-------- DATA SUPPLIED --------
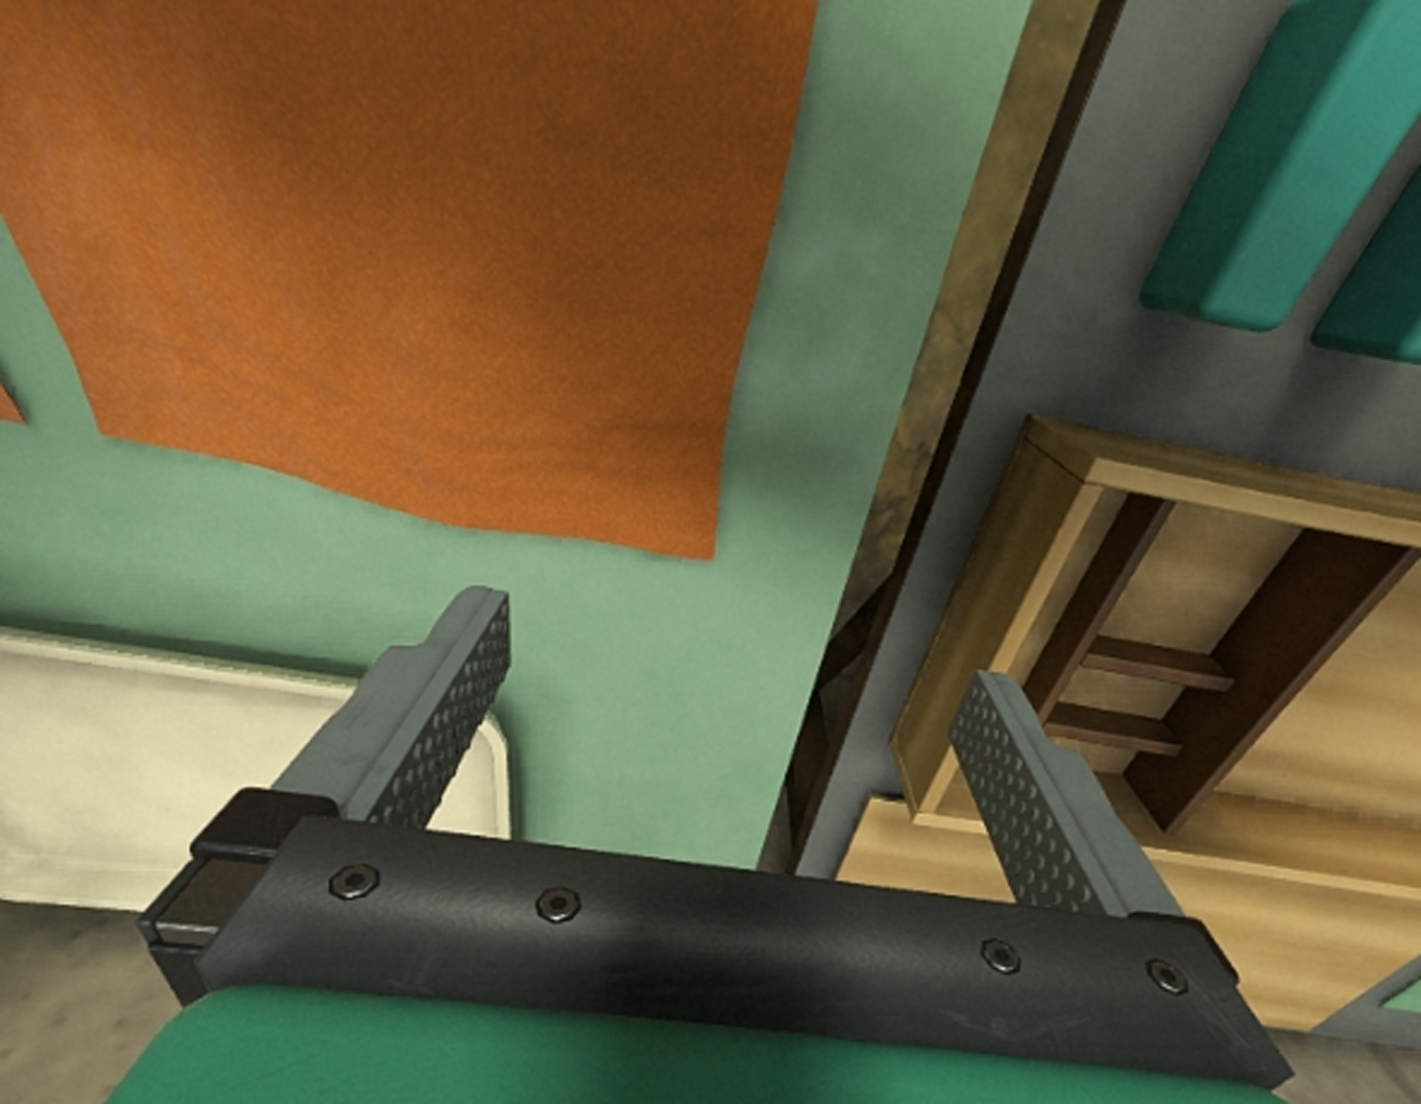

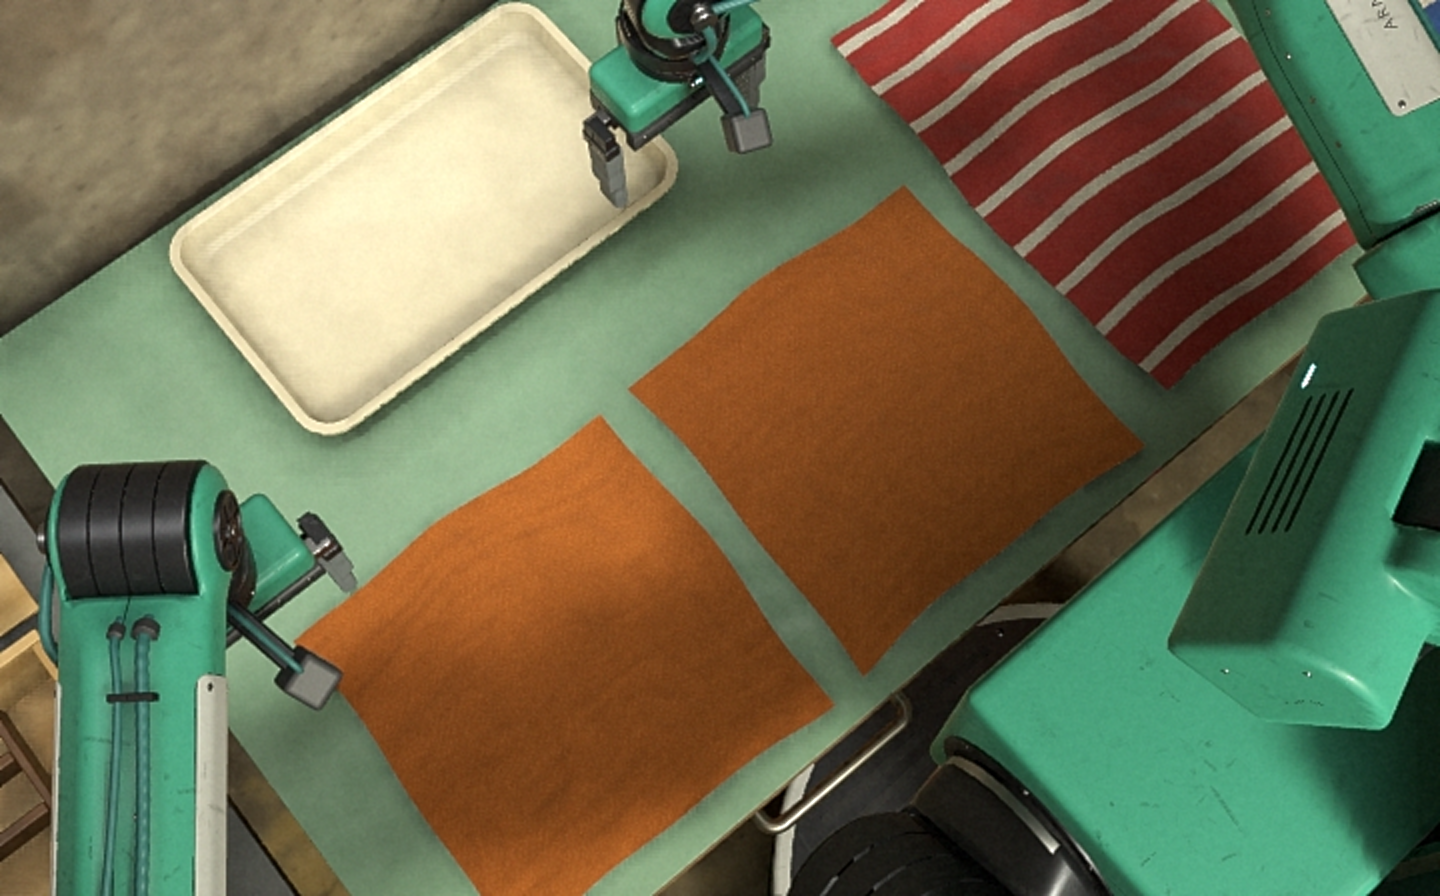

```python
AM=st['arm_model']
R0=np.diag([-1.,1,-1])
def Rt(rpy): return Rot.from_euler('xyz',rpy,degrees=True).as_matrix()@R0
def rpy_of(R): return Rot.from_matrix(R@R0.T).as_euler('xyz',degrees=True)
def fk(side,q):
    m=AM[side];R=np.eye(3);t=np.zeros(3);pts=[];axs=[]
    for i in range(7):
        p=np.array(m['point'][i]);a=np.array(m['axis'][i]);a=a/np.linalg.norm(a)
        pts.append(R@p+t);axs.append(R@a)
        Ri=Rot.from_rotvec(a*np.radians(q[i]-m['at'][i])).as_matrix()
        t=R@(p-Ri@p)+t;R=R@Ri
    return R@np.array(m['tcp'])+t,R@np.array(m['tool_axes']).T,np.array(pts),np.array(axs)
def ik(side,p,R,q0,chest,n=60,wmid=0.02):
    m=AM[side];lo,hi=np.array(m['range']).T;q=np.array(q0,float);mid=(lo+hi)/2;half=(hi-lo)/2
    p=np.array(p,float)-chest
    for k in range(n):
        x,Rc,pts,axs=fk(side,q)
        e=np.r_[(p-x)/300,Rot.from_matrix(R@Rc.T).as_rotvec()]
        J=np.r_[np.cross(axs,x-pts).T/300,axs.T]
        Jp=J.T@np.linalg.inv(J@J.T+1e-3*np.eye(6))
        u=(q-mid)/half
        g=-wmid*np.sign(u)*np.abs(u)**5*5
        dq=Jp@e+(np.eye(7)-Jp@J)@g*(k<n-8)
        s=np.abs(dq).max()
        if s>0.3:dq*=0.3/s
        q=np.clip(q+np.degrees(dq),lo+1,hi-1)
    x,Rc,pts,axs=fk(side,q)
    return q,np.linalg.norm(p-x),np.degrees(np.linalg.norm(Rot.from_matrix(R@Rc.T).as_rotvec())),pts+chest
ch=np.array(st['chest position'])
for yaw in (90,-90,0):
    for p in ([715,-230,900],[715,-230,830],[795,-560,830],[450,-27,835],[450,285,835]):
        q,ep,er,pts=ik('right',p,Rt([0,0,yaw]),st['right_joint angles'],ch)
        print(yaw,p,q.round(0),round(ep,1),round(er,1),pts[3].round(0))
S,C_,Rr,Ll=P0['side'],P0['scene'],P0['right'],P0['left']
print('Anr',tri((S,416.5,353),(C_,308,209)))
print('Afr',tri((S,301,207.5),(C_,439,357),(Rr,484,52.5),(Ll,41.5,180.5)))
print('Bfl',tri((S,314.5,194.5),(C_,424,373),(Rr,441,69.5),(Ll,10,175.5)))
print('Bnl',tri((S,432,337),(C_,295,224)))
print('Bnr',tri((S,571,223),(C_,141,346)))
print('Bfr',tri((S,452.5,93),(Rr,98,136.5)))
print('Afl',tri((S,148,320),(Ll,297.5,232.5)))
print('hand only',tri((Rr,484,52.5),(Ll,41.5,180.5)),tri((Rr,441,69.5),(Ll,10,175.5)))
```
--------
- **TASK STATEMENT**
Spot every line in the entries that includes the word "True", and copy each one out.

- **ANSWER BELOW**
def Rt(rpy): return Rot.from_euler('xyz',rpy,degrees=True).as_matrix()@R0
def rpy_of(R): return Rot.from_matrix(R@R0.T).as_euler('xyz',degrees=True)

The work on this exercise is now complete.